Monday, March 4, 2013

A Novella Accepted

Excitement of the week, the month, the year so far.
Timmi Duchamp at Aqueduct Press has officially bought my novella, "Spring In Geneva."
It’s a 25K word riff on Frankenstein in which the fictional life-creation experiment in the novel turns out real, masterminded by Byron and Percy  Shelley, wanting to produce a superhuman (as in Percy Shelley's idea that poets legislate for the world.)
The story involves Mary Shelley in person, along with a rehabbed version of the Monster, a Swiss banker’s son, some steampunkish parts and a good deal of swash and buckle in the environs of Geneva.  Byron has a cameo as the master-villain, in which he very nearly ran away with the whole story.
I had enormous fun writing this, not least because I got to use such outrageous cliches as "nether garments" and lines like, "'I have ruined all!'" There was also the swash and buckle: ambushes and sword-fights,  Swiss bankers threatening Byron, and a hommage to Nikola Tesla as well as the author of Frankenstein itself.
The story will come out as a standalone novella in Aqueduct's Conversation Pieces line, in both print and e-versions, somewhere around August 2013. In the  meantime, I hope to do a couple more blogs here, and maybe share around a couple of preview pieces. Just as a start, here's two of the pix I used for thinking points in the writing process.
Mont Blanc, a thematic if slight presence in the story, from Mont Saleve, which had a bigger part, just outside Geneva.

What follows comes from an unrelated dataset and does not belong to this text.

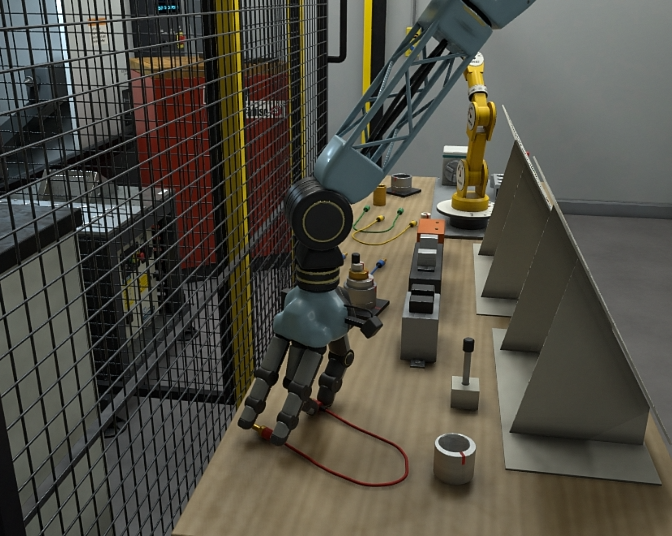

 And Mary S herself, my favourite image of her, which I much prefer to the somewhat saccharine portrait with the books and black gear, painted around 1838. I haven't been able to find the provenance for this one, but it's clearly earlier, and it has a lot more steel showing than the later portrait.


This sketch more strongly suggests that she was a redoubtable lady, and I also had a lot of fun writing her like that.